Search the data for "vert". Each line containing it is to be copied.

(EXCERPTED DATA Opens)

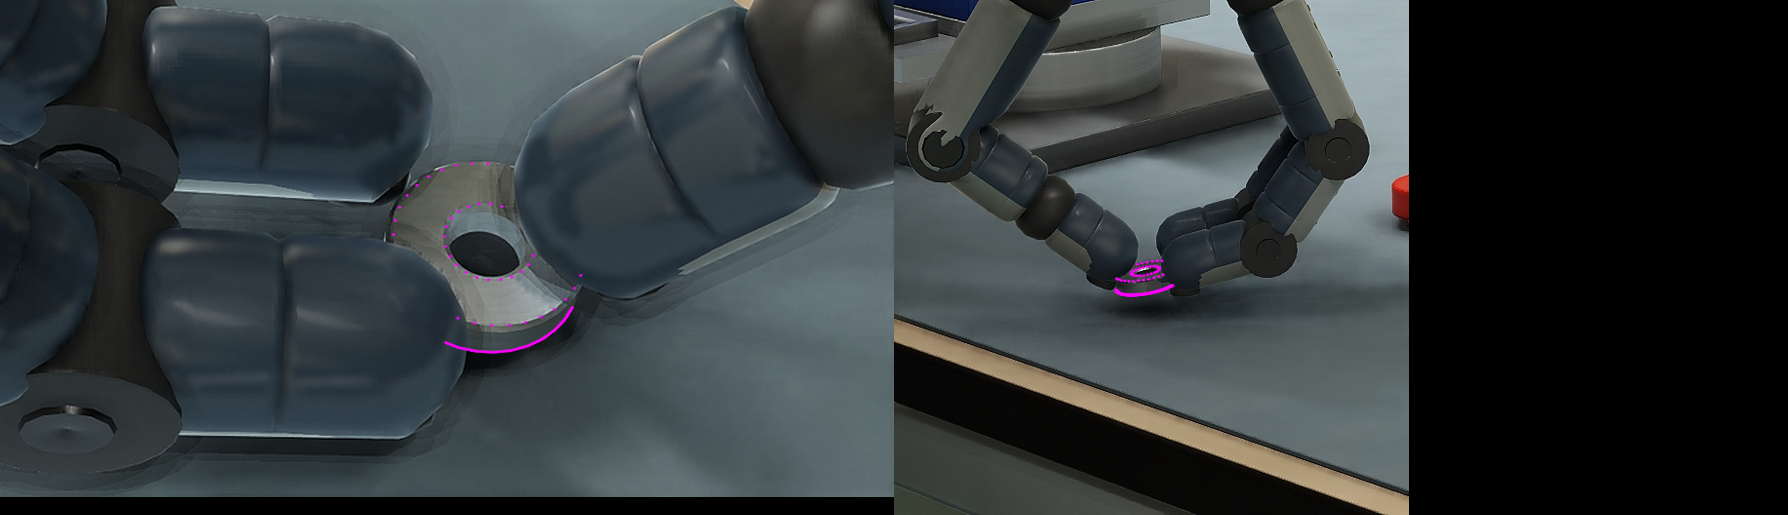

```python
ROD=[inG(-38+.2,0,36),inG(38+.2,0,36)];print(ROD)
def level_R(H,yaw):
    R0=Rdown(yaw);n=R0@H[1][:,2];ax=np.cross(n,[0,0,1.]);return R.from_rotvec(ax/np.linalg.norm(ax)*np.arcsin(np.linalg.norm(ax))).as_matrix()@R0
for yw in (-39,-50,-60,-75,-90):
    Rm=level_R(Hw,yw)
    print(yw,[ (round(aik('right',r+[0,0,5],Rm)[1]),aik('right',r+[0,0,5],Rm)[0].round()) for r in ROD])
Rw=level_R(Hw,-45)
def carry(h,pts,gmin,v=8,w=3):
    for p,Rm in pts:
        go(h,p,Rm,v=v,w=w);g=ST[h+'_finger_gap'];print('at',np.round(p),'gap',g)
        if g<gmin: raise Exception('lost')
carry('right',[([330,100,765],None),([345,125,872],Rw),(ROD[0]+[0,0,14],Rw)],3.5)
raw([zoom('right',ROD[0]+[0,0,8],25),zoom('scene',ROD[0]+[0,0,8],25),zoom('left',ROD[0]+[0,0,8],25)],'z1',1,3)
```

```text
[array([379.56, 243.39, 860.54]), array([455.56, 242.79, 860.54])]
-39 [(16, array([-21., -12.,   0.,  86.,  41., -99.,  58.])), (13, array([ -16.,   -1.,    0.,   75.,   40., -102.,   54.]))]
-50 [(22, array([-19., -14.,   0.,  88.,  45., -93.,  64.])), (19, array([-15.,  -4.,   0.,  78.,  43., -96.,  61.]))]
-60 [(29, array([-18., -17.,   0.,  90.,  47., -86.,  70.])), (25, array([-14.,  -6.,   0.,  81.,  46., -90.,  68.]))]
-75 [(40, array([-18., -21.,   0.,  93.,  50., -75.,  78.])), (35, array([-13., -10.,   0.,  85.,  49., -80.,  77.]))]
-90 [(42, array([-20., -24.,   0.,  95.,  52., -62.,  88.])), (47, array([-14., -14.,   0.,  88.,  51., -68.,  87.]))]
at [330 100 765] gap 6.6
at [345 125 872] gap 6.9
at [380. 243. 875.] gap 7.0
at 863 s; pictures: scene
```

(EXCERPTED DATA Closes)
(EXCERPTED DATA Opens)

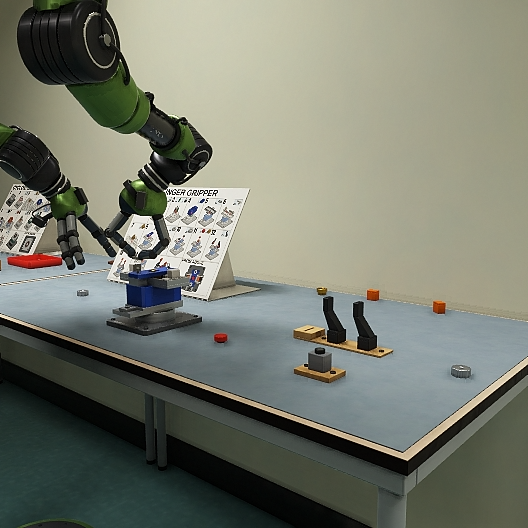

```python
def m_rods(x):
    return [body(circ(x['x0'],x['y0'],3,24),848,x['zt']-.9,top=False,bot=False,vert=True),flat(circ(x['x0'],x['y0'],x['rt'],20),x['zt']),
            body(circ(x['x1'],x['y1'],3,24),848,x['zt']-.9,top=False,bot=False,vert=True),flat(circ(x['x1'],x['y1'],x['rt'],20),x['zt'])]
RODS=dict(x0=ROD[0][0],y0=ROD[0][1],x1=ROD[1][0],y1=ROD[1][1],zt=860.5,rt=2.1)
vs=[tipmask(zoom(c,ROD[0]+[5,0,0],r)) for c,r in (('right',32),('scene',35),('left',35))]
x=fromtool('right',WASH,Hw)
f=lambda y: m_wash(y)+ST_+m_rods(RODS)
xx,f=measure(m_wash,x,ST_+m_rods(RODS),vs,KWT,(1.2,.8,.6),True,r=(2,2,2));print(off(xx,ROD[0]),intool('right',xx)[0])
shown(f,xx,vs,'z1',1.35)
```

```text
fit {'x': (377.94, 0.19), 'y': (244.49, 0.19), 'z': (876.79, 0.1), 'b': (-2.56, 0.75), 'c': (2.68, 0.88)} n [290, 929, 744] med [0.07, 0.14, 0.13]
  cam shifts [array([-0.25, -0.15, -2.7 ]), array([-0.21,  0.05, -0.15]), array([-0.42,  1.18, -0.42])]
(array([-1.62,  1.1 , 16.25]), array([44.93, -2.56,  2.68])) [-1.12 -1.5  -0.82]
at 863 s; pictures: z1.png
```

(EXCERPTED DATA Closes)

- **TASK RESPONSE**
    return [body(circ(x['x0'],x['y0'],3,24),848,x['zt']-.9,top=False,bot=False,vert=True),flat(circ(x['x0'],x['y0'],x['rt'],20),x['zt']),
            body(circ(x['x1'],x['y1'],3,24),848,x['zt']-.9,top=False,bot=False,vert=True),flat(circ(x['x1'],x['y1'],x['rt'],20),x['zt'])]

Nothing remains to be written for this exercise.